The movie does something clever here; by having Matthew explain to the documentary crew exactly how he pulled off getting those ghostly apparitions of his sister on film, the director is essentially allowing the character to reveal his own secrets. Using old videos of Alice and strategically placing the television playing the footage opposite a mirror or other reflective surface, Matthew has made it appear that Alice’s ghost is haunting the house. It’s a pretty neat trick, and it has the audience looking out for further tricks as the story moves forward. But things aren’t that simple here. The story is just getting started.

Lake Mungo, looks creepy as hell to me

A psychic has gotten involved by this time; he runs a local radio show where people call in and ask him to help with all sorts of paranormal issues and with connecting to dead relatives and the like. June feels strangely comforted by his presence over the airwaves and asks him to come help them out. He even holds a seance wherein they try to contact Alice, but nothing happens.

As we delve into Alice’s history, it’s clear things were not quite right between her and her mother. It’s handed out in little bits and scraps, but it seems clear that June had become rather distant towards Alice as she grew into her teenage years; as if there was some deeper level of love June was unwilling to invest in her. It’s revealed that this coldness, for lack of a better word, runs deep on Mom’s side of the family, as she experienced the same distance from her own mother as a child. Alice and June, in short, were just not getting along at the time of her death, and it’s clear Mom carries the guilt of that in her heart. At one point she tells the camera that she hopes Alice knew she loved her, which is telling. She’s not at all sure Alice did know.

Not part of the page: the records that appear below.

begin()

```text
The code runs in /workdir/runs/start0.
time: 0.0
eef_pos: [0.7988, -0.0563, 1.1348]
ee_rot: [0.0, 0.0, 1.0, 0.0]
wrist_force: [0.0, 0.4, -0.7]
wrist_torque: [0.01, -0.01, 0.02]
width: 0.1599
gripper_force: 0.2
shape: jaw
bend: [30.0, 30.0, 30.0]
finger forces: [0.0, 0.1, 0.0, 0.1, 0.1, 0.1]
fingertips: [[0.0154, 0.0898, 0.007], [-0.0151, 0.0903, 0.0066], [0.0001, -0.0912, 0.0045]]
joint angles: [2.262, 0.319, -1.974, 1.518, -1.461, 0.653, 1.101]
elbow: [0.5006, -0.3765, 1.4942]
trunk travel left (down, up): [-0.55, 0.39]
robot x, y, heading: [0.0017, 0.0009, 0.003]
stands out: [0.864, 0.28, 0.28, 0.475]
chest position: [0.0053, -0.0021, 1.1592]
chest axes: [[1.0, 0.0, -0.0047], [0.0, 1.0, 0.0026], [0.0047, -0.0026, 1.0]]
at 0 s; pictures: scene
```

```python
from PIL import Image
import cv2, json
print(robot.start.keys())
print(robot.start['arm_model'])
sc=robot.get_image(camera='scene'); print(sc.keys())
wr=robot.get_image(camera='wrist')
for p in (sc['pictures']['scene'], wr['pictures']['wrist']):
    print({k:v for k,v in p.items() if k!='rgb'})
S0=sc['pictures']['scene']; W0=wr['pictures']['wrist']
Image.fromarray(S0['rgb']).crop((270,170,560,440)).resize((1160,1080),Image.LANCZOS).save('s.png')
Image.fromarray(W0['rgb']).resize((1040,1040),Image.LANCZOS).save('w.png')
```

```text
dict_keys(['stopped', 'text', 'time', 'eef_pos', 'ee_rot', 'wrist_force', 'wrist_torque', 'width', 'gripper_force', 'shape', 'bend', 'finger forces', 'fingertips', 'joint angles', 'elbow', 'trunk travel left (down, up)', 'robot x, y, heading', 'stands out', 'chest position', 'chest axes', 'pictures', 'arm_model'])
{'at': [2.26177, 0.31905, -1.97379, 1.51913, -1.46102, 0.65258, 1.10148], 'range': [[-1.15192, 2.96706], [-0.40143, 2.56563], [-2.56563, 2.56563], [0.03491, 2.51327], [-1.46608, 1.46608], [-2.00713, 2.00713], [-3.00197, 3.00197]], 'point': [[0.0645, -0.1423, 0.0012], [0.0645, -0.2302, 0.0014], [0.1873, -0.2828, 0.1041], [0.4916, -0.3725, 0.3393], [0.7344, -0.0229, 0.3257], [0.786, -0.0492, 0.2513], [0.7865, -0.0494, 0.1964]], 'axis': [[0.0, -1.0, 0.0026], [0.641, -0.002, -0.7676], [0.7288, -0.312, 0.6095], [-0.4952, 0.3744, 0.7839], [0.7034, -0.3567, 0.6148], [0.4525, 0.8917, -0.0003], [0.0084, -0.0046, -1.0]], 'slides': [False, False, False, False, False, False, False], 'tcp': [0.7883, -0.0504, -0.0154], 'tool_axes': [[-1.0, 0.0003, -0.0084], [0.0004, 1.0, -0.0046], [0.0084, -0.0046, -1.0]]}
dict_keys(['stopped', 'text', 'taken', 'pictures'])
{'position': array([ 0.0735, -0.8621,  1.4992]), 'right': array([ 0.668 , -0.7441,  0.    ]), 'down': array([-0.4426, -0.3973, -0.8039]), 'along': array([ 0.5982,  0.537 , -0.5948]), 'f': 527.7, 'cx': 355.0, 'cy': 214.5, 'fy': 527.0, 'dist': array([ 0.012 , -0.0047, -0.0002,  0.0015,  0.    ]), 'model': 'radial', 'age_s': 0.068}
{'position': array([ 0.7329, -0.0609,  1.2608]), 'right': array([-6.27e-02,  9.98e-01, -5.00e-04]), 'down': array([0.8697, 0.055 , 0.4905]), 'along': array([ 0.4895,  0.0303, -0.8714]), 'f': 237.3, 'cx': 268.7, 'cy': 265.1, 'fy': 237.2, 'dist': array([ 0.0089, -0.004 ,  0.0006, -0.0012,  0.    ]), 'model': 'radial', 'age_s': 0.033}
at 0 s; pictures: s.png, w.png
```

And in spite of Matthew’s revelation about his deception, the strange noises around the house don’t stop. June decides to go back over the old tapes he produced, wondering if she can see anything else in them that might explain whatever is going on, and sure enough she finds something in one of the videos – there’s a figure hiding out in Alice’s bedroom, all crouched down in a corner. Even weirder, Mom tells us that this figure is – their neighbor?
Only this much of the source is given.